December 4, 2014
Bat Disease White-Nose Syndrome More Deadly In The Winter
April Flowers for redOrbit.com - Your Universe Online
Over the last seven years, a deadly fungal disease known as white-nose syndrome has spread throughout bat populations in North America, and the disease has left several species at risk of extinction. A new study, published in the journal Proceedings of the Royal Society B, reveals that the impact of this disease is due, in a large part, to the seasonal dynamics of infection and transmission.The team, led by UC Santa Cruz, was surprised to find that the fungus could infect nearly every bat in a colony over the space of one winter when the bats were hibernating. In the summer, bats that survive are able to clear the infection as their body temperatures rise above the growth limit of the fungus. During hibernation, however, the infection rates are remarkably high, leading to a very high mortality rate at the time of year when the bat populations are naturally at their lowest.
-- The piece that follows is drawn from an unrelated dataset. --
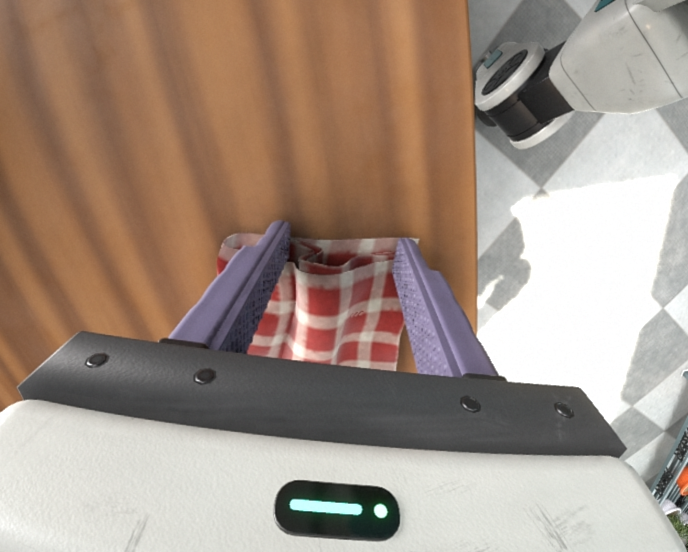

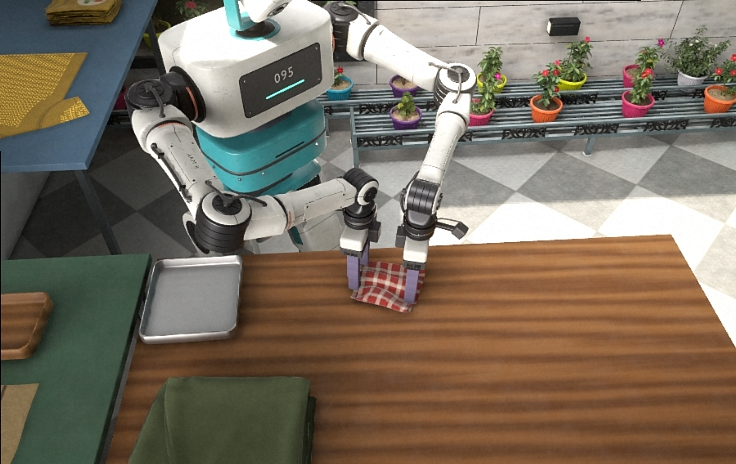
"It hits when the population is at its smallest, and by the end of winter nearly 100 percent of the bats in a cave can be infected, which helps explain why it has such large impacts," Kate Langwig, a graduate student at UC Santa Cruz, told Tim Stephens of UC Santa Cruz.
This study represents the first description of the dynamics of fungal infection and transmission in bats. According to Marm Kilpatrick, associate professor of ecology and evolutionary biology at UC Santa Cruz, the findings were in stark contrast to other infectious diseases.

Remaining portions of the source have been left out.